樺木宏の1日3分!商業出版ブランディング講座 -272ページ目

(その4)著者のコンテンツ力を高めましょう!


コンセプトワークその4は、

著者のコンテンツ力を高めましょう!です。

具体的に言うと、

企画のユニークさ、独自性、新奇性といった

「切り口で勝負」する決心をして頂くということです。


なぜかというと、

出版社の編集者が企画のジャッジをするときに、

・著者の知名度、ファンの人数

・今までの実績数字が飛び抜けて優れているか

といった要素を重視します。

でも、多くの人は、それは無いですよね?
(あったらそれは素晴らしいことですが)


しかし、ここで失望する必要はありません。

今有名な多くの著者も、

有名だから本をだした

のではなく、

本を出したから有名になった

からです。

つまり、最初の1冊は、企画自体のユニークさ、目新しさ、興味深さ、

すなわち「切り口勝負」

出版にこぎ着けているという事です。


ですので、皆さんも

企画のユニークさ、独自性、新奇性といった「切り口勝負」

で行きましょう。

そこをさらに強めるために、

読者のニーズとウォンツを高める視点が重要です。


例えがアレで恐縮ですが、

「馬とにんじん」です。

目の前に、大きな人参がぶら下がっており、かつ届きそうな近さであれば、

馬は欲求を最大限刺激されてダッシュで走ります。

皆さんも、「読者」の欲求を最大限刺激するよう、

企画自体のユニークさ、目新しさ、興味深さ=著者のコンテンツ力

を高める工夫をして見て下さい。

その事が、新人著者の企画の通過にとって、不可欠です。

(その3)読者ターゲットを決めましょう


コンセプトワークその3は、

読者ターゲットの絞り込みです。


この部分はとても大切です。

なぜなら、企画書には「想定読者」を必ず書くのですが、

そこが総花的でざっくりしたものだと、まず企画は通りません


それはなぜかと言うと、

読者は「自分の為の本だ」と思わないと買わないからですね。

読者が買わないと思われる本は、出版社も投資が回収できないので、

危ない橋は渡らない=企画は通らない

となるわけです。

そのような事態を避けるには、

読者の絞り込みが大切です。


よくある間違いは、

想定読者:20~50代の男女

といったものです。

これでは良くないですね。

年齢層が幅広すぎるのもそうですが、そもそも年齢性別のみでターゲッティング

する事自体もベストではありません。

定性的←→定量的

という視点からいうなら、

もっと定性的な、たとえば悩み、不安、欲求といった軸から

読者をセグメントしていくのもよいでしょう。


読者像が浮かぶまで思い切って絞り込みましょう。

その事で、読者への訴求が強まります

結果、あなたの企画はよりよいものとなるのです。



知ると知らないとでは大違い、です


こんにちは、樺木宏です。


この土日は週末起業フォーラム主催の「出版企画塾」というセミナーで、講師をしていました。
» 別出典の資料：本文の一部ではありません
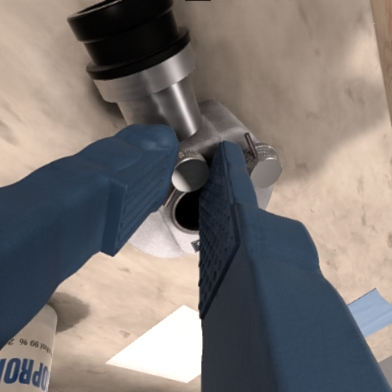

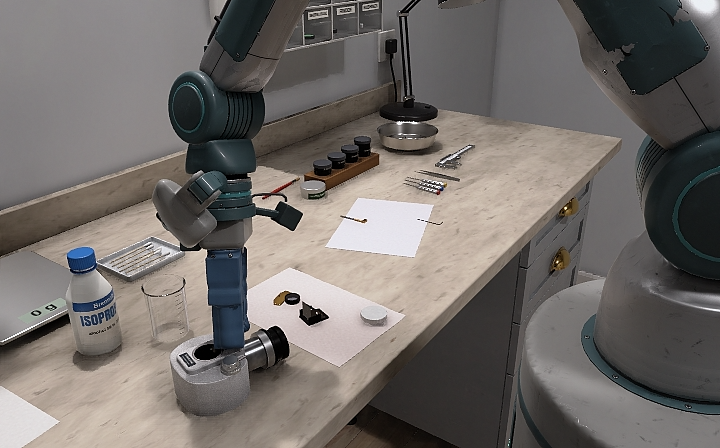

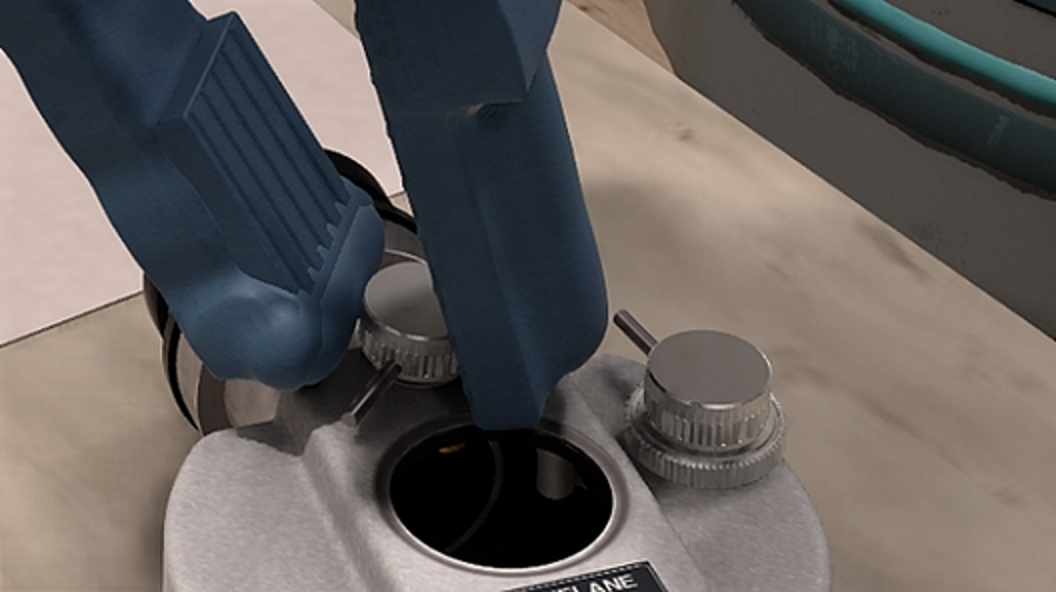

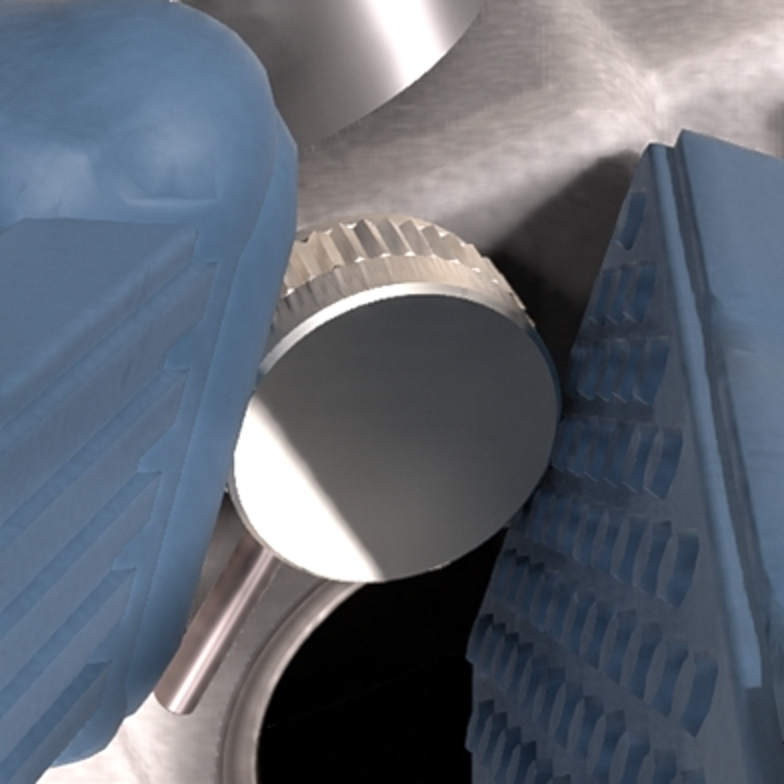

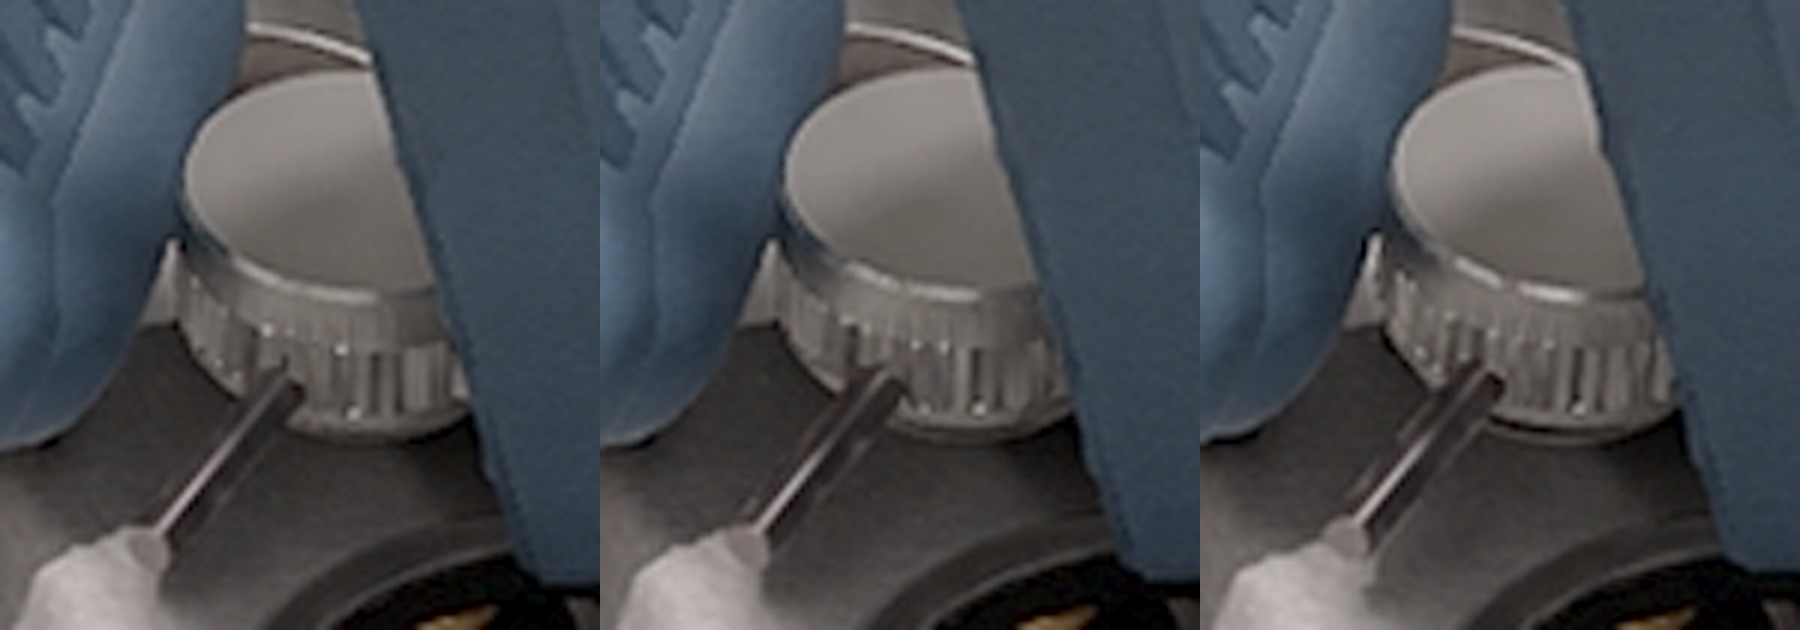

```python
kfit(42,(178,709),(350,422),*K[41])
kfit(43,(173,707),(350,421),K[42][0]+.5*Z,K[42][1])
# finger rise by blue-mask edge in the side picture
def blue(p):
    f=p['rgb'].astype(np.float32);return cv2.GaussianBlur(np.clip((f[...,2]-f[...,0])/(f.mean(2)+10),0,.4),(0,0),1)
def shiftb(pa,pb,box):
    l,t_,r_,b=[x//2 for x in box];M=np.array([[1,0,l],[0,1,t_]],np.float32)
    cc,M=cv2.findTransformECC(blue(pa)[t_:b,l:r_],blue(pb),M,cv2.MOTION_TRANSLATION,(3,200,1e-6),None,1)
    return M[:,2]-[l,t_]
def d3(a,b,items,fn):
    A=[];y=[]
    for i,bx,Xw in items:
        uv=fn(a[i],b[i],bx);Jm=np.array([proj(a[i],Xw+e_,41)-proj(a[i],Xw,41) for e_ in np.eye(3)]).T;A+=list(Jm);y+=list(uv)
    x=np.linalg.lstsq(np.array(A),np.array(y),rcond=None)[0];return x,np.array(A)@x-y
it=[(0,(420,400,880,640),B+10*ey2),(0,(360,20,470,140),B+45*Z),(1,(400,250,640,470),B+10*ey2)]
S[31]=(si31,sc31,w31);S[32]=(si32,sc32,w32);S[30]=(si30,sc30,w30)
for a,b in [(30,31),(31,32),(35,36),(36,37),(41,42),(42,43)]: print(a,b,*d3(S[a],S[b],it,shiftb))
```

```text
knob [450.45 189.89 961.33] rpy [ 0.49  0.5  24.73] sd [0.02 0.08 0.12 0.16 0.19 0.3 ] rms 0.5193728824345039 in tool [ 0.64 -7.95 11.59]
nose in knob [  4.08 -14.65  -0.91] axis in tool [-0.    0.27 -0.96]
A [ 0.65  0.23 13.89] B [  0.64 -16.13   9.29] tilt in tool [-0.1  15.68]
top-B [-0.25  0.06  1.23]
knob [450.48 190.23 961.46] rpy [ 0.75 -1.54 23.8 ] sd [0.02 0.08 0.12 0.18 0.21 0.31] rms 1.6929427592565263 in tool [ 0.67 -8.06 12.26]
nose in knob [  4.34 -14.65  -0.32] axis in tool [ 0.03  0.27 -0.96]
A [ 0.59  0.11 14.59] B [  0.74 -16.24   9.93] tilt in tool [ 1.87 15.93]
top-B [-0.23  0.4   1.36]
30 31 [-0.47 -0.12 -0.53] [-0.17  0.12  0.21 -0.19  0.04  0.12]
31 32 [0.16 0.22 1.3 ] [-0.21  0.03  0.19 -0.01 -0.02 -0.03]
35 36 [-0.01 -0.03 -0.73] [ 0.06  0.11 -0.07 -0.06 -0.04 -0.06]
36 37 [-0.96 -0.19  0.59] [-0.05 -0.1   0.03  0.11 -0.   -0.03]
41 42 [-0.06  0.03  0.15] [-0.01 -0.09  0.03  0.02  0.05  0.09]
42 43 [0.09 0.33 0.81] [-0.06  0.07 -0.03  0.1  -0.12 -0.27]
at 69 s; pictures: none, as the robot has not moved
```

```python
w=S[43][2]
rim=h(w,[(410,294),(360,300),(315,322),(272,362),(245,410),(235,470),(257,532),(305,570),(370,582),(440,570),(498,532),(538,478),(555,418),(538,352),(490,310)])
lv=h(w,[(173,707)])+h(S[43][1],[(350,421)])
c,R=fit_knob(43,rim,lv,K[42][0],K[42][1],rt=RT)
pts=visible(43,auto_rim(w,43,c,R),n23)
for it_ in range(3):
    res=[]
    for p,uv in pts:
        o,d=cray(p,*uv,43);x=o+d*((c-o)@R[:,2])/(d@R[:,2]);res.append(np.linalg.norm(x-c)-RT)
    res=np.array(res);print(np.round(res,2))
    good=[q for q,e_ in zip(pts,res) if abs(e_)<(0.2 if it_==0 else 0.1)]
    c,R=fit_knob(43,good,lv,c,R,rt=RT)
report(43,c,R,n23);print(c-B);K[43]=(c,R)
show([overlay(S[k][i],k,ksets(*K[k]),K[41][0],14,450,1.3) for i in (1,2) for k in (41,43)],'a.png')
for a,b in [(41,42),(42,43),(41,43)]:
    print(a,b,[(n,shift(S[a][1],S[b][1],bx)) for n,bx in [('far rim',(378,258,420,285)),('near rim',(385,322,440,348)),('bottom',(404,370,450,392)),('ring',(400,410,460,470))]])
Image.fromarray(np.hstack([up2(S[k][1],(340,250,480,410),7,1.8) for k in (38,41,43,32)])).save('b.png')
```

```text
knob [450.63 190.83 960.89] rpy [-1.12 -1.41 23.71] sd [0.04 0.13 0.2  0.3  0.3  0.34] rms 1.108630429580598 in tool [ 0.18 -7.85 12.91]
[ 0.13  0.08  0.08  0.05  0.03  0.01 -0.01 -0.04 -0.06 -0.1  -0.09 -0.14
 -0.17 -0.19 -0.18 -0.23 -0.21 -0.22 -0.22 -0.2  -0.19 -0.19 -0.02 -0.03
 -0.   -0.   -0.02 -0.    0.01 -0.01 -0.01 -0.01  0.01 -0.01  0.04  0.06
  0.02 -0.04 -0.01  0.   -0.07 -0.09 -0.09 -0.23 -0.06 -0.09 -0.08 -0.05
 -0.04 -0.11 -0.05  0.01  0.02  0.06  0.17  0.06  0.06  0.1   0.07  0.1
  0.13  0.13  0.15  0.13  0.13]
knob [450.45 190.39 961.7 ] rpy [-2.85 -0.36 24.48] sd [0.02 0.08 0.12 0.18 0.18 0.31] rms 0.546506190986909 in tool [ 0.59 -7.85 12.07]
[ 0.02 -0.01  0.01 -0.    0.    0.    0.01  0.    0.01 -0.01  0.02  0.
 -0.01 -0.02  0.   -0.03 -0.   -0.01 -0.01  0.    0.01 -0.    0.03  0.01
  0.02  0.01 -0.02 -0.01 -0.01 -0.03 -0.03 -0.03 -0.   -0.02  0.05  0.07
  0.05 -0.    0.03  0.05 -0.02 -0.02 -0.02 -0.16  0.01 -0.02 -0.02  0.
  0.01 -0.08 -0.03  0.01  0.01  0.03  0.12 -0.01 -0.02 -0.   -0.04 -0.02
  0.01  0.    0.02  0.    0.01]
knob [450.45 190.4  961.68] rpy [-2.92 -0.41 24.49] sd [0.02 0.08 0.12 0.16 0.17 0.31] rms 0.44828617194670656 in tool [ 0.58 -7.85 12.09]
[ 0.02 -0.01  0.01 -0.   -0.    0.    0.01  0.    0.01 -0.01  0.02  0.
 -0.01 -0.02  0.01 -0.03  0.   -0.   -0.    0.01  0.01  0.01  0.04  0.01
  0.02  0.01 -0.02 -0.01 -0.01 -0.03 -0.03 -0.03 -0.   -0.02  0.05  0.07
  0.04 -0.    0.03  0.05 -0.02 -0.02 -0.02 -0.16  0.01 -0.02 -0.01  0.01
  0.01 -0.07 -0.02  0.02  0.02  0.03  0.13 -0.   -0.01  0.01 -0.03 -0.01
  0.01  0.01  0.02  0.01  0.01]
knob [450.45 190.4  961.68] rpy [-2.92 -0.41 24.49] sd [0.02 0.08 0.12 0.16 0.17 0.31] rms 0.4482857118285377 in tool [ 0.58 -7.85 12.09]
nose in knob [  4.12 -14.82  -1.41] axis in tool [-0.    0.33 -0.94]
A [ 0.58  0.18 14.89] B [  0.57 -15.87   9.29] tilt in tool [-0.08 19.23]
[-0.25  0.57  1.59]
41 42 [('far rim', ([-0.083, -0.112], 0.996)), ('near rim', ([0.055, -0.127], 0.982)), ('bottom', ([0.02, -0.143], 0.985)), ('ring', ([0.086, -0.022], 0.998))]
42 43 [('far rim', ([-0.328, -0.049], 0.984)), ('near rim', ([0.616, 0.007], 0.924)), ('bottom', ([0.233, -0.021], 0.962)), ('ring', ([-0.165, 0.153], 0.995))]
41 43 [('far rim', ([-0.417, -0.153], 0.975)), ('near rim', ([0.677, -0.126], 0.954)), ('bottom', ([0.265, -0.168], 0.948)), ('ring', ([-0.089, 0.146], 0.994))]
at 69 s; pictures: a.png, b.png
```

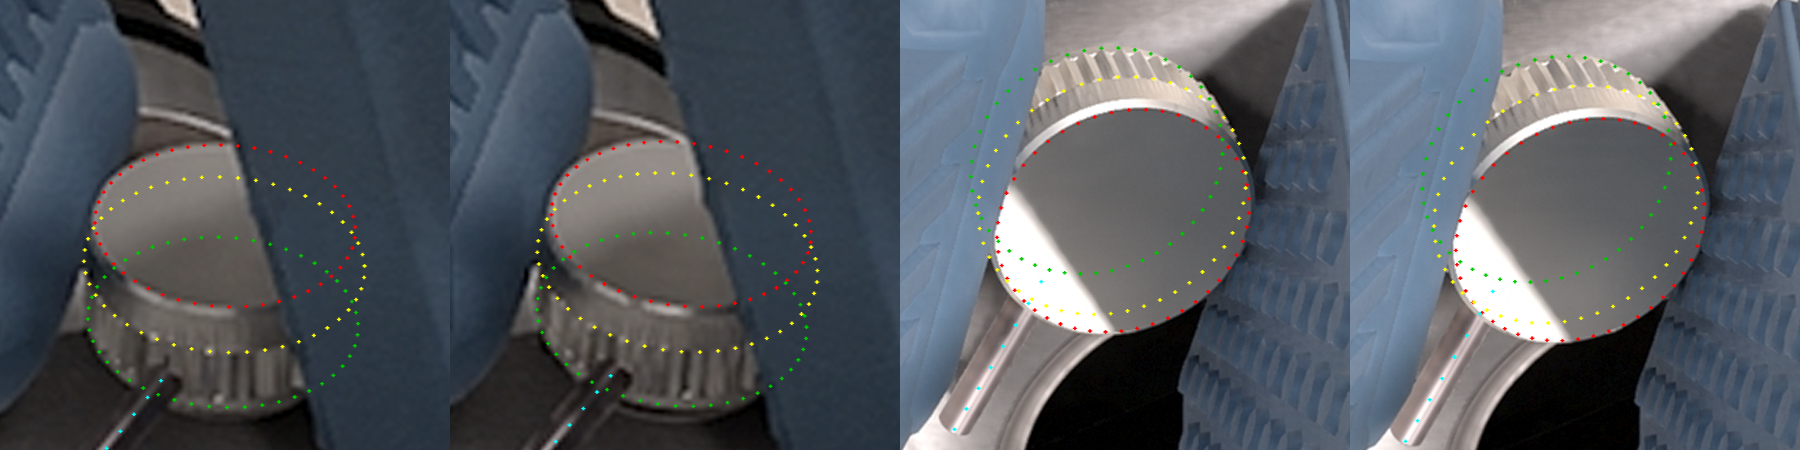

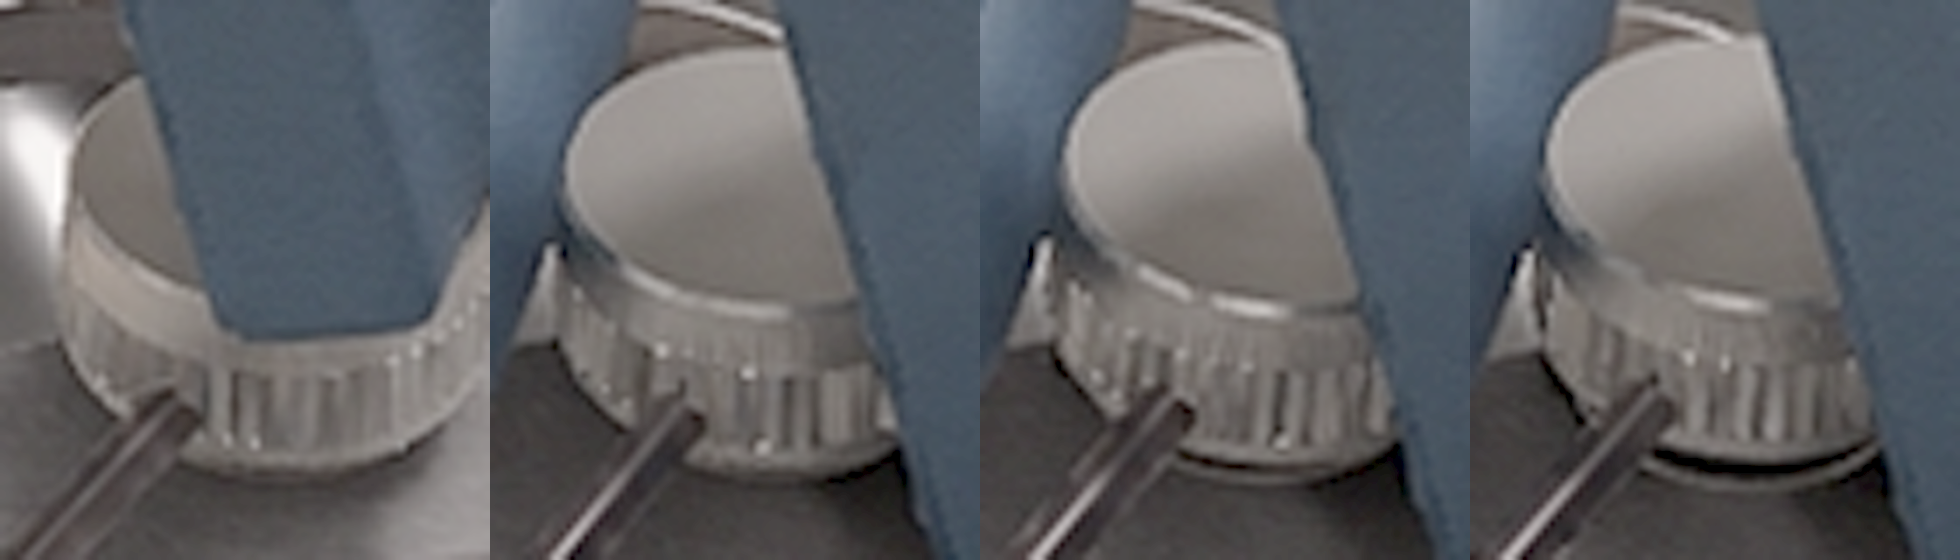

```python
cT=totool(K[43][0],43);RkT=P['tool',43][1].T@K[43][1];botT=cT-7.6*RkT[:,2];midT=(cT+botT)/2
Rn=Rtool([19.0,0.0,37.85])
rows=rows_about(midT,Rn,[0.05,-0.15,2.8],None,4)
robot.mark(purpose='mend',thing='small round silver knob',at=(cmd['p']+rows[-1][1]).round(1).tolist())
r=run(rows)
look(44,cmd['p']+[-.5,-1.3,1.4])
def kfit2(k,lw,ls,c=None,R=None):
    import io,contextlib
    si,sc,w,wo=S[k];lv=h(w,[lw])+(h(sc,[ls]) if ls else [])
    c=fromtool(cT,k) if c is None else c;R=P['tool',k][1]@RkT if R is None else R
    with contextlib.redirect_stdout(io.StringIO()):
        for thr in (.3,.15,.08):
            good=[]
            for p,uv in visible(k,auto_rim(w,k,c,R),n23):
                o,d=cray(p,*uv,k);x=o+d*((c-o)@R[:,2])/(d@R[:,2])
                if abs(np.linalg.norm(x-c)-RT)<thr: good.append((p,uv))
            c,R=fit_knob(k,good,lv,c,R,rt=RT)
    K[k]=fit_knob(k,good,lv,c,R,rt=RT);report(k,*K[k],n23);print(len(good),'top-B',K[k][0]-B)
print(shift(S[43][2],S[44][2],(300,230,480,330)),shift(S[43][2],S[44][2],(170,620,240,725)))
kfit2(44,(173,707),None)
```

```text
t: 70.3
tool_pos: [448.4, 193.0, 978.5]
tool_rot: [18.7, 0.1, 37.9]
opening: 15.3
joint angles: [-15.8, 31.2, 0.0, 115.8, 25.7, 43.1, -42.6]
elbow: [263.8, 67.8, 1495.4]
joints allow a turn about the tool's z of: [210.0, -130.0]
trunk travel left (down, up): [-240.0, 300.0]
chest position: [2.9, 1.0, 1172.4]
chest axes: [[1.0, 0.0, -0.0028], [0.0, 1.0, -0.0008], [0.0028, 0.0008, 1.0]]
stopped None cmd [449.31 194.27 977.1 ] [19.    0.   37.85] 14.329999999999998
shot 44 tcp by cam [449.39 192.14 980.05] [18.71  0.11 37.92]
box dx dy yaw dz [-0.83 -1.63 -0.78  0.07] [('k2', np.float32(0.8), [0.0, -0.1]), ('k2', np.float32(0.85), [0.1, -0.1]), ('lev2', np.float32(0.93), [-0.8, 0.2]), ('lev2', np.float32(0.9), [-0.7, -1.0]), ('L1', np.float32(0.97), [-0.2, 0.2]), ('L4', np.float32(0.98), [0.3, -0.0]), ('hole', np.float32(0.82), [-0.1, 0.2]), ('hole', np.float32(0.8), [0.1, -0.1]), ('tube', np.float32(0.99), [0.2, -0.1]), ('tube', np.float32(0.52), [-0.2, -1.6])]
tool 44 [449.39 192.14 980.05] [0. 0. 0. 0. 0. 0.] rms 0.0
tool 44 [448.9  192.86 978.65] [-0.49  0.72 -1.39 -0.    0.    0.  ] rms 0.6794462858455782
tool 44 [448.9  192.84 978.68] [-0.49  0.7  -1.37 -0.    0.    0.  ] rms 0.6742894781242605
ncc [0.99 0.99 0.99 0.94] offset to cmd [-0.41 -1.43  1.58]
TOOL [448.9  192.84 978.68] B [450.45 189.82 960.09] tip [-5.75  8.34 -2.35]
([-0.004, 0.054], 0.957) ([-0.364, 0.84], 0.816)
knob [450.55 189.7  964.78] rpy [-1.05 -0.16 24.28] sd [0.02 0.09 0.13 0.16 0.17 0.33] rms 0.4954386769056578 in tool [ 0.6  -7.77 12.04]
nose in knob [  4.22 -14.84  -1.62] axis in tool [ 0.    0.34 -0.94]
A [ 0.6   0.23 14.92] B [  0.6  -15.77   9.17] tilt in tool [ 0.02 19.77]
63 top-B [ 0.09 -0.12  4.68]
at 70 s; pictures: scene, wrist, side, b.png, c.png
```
7時間×2日間という長丁場(まだ続きがあります)でしたが、

受講者の方の熱心な姿勢に応えて、

「どうやって分かりやすく伝えようか」

と考えながらの講義は時間があっという間に過ぎました。

受講者の方の「有意義だった」という声も、大変励みになりました。

参加者の方々、有り難うございました。



今回の講義を終えて思うのは、

「知っているといないとでは大違い」

という情報、知識が出版の世界には多いという事です。


いつも出版を目指す方に言っている、

「自分では当たり前でも、他の人にとっては驚きな事は多いですよ」

という言葉を、はからずも再度実感しました。

例えば、

「こういう前提に立って企画を立てなければ、売れる企画にならない」

という必要不可欠な考え方をお伝えすると、

「なるほど、そうだったのか!」

というリアクションが大きかったからです。



ちなみに今回の受講者の方は、

・商業出版の著作が5冊以上ある方

・営業コンサルタントとして非凡な結果を出してこられた方

・優秀な士業の方

・学歴が非常に高い方

・経営者の方

など、

素晴らしいメンバーだったのですが、その方達にして、前提となる事をご存知ない。

という事は、

「本来持っている実力を、企画に反映出来ていない」

という事です。

これは大変もったいない事です。

言い換えれば、

「有益な企画なのに、売れないと判断されてしまう」

為に通っていない企画、著者デビュー出来ない方がいかに多いか、という事でもあります。

こういった事柄を今後も広くお伝えして行かなければ、と決意を新たにした土日でした。